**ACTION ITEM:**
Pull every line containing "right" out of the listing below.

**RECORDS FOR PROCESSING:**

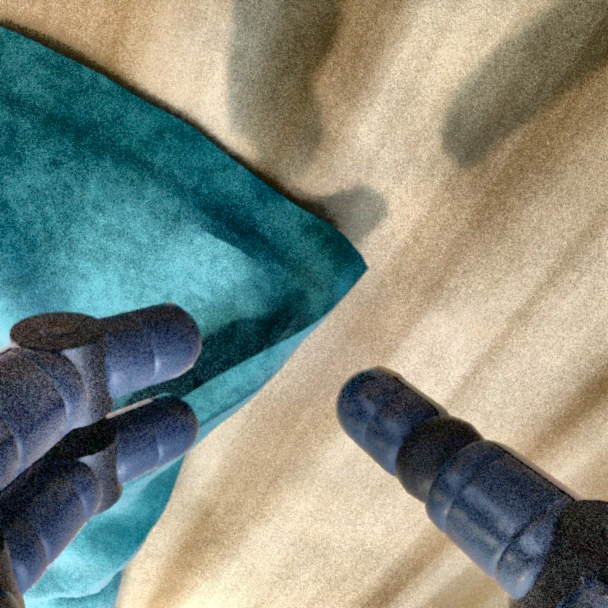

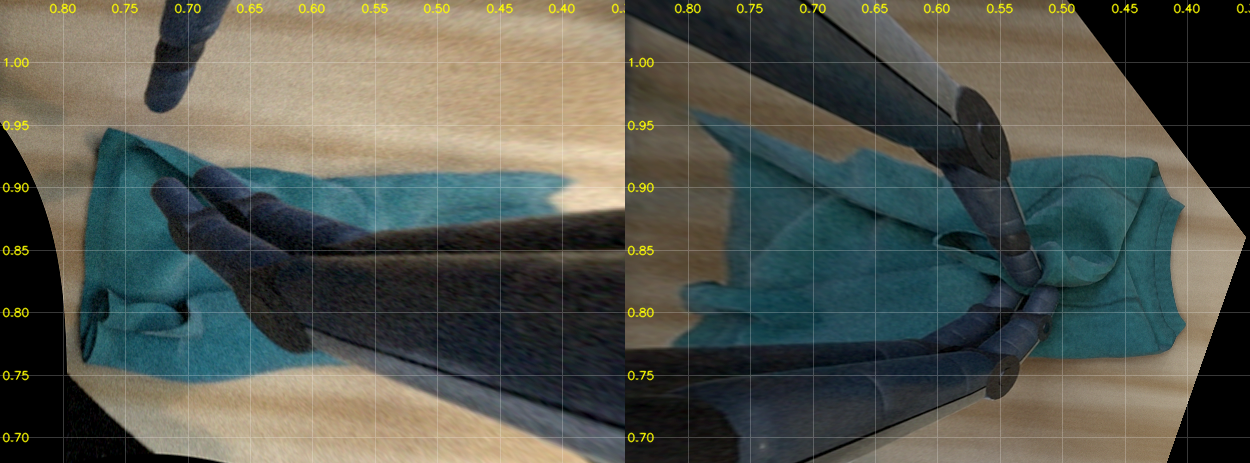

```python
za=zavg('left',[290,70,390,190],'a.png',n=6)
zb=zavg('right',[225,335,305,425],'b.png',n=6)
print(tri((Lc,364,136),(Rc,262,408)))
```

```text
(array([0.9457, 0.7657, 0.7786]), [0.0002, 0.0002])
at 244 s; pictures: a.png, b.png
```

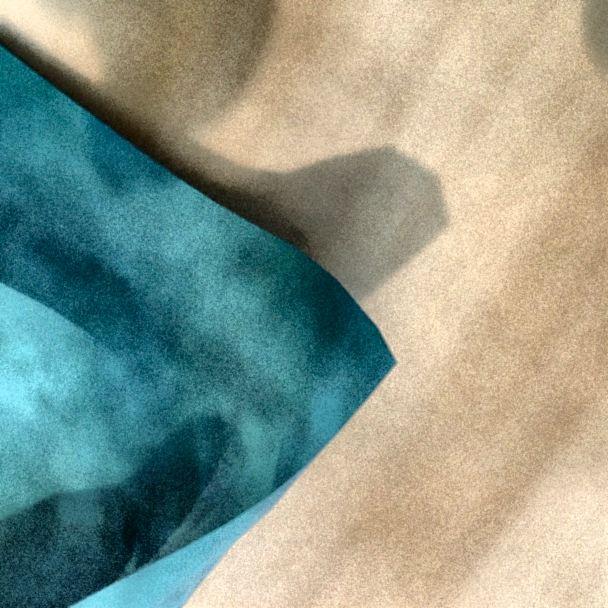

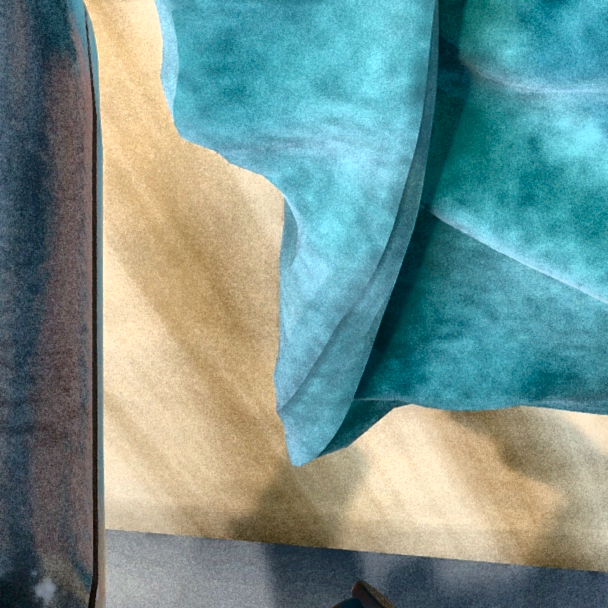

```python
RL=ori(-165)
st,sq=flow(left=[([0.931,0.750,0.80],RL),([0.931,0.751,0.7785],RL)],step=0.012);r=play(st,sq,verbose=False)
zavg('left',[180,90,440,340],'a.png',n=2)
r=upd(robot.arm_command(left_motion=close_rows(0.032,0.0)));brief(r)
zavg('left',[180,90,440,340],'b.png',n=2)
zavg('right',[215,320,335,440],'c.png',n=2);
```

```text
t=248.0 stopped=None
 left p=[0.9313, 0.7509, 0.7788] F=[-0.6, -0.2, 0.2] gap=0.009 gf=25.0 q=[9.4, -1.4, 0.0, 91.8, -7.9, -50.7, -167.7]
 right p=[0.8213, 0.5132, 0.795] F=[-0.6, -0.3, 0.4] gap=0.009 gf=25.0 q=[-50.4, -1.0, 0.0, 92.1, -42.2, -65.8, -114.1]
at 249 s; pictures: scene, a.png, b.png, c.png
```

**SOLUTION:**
zb=zavg('right',[225,335,305,425],'b.png',n=6)
zavg('right',[215,320,335,440],'c.png',n=2);
 right p=[0.8213, 0.5132, 0.795] F=[-0.6, -0.3, 0.4] gap=0.009 gf=25.0 q=[-50.4, -1.0, 0.0, 92.1, -42.2, -65.8, -114.1]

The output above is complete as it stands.